DUI suspensions require a mandatory 30-day hard suspension before you're eligible for a Route Restricted License. During that 30-day window you cannot drive at all, even with insurance. After 30 days, you can apply for the restricted license — but if your DUI was a first offense under Emma's Law, you must install an ignition interlock device as a condition of any restricted driving privilege. The IID requirement applies during the restricted period and continues after full reinstatement for a total period defined by your court order, typically 6 months to 1 year.

The Route Restricted License does not reduce your SR-22 filing duration. If SCDMV required 3 years of SR-22 for reinstatement, you maintain that filing the entire 3 years even if you're driving legally on a restricted license for part of that time. The SR-22 clock starts from the date you file, not the date your full license is reinstated.

SC SR-22 Filing Period

3 years

SCDMV requires SR-22 on file for 3 years after DUI and uninsured motorist suspensions. If your carrier cancels your policy or you let it lapse during that window, SCDMV receives electronic notification and re-suspends your license immediately. Reinstatement after an SR-22 lapse requires starting the 3-year clock over.

SC Code § 56-10-230

What Happens If You Don't Get Insurance

If your suspension was DUI-related or for driving uninsured and you don't file SR-22, SCDMV will not process your reinstatement application. The suspension remains active indefinitely until you provide proof of insurance.

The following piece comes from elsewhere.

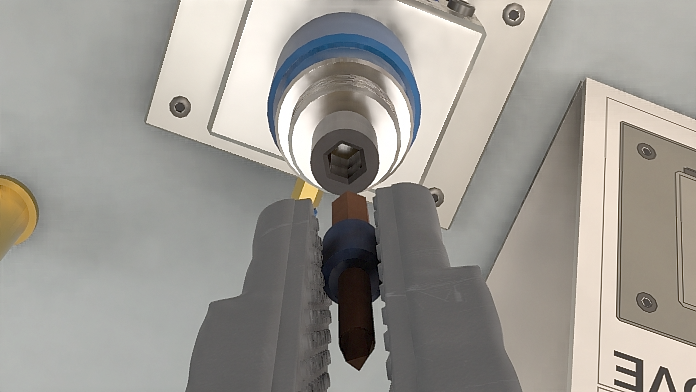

If your suspension was for unpaid tickets or failure to appear and SR-22 is not required, you can drive legally once the court clears the underlying issue and you pay the reinstatement fee — but if you drive without liability coverage during the suspension and get pulled over, SCDMV adds a new uninsured motorist suspension on top of your existing one. That second suspension does require SR-22.

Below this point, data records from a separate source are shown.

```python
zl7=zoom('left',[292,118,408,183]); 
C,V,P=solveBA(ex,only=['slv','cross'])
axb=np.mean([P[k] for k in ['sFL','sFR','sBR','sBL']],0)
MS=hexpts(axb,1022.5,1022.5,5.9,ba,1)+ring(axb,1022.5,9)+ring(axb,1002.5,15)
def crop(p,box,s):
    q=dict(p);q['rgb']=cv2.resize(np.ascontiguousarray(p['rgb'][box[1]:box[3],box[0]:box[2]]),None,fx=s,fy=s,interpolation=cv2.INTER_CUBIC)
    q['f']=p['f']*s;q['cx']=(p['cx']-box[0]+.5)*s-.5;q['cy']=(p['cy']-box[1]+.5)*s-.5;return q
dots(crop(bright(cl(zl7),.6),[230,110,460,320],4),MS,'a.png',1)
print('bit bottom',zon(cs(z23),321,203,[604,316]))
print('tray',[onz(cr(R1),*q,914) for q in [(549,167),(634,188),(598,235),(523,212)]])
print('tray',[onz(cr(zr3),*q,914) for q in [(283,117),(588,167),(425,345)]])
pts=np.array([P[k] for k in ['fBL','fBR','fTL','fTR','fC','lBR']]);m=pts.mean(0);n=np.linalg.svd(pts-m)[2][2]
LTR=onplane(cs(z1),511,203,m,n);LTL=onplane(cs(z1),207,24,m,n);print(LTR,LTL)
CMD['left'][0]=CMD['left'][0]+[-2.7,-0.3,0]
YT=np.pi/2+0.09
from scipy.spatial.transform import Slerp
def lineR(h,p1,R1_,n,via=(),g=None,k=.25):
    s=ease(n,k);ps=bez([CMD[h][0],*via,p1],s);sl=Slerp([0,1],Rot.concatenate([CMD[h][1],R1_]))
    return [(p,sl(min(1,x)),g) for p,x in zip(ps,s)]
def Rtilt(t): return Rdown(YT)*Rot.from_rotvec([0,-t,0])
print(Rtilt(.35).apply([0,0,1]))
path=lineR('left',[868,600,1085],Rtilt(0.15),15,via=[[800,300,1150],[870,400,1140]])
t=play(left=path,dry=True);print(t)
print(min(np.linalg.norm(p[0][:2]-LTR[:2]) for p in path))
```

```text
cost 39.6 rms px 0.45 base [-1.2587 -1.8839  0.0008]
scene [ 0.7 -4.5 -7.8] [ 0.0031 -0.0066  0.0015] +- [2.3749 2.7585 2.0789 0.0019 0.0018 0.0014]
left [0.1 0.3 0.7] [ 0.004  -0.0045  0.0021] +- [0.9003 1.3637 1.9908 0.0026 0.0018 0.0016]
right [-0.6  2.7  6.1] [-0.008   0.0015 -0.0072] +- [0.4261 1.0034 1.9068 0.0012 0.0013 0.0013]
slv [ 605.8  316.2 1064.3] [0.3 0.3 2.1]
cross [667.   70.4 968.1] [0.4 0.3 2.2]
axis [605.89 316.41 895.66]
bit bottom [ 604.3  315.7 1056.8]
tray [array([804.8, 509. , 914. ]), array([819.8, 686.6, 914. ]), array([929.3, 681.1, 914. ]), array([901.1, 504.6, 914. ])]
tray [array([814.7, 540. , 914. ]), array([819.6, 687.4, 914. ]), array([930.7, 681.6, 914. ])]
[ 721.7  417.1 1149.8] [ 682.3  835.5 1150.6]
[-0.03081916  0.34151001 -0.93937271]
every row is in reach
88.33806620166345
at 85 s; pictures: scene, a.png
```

South Carolina uses an electronic insurance verification system. Every carrier licensed in the state reports policy cancellations and new filings to SCDMV in real time. If you file SR-22 to get your license back and then cancel the policy, SCDMV suspends your license again within 10 days. There is no grace period. Reinstatement after an SR-22 lapse requires paying another $100 reinstatement fee and restarting the full 3-year SR-22 filing period from zero.

Compare Carriers Before You Commit

SR-22 carriers price suspended drivers differently. Progressive may quote $140/month for the same coverage The General offers at $95/month. Dairyland and GAINSCO often underprice the national brands for non-owner SR-22. If your suspension included a DUI and you're subject to ignition interlock, some carriers add a surcharge for IID-equipped vehicles while others price it the same as standard SR-22. Request quotes from at least three carriers before you buy. South Carolina does not cap how much carriers can charge for SR-22 filings, so published rates vary widely.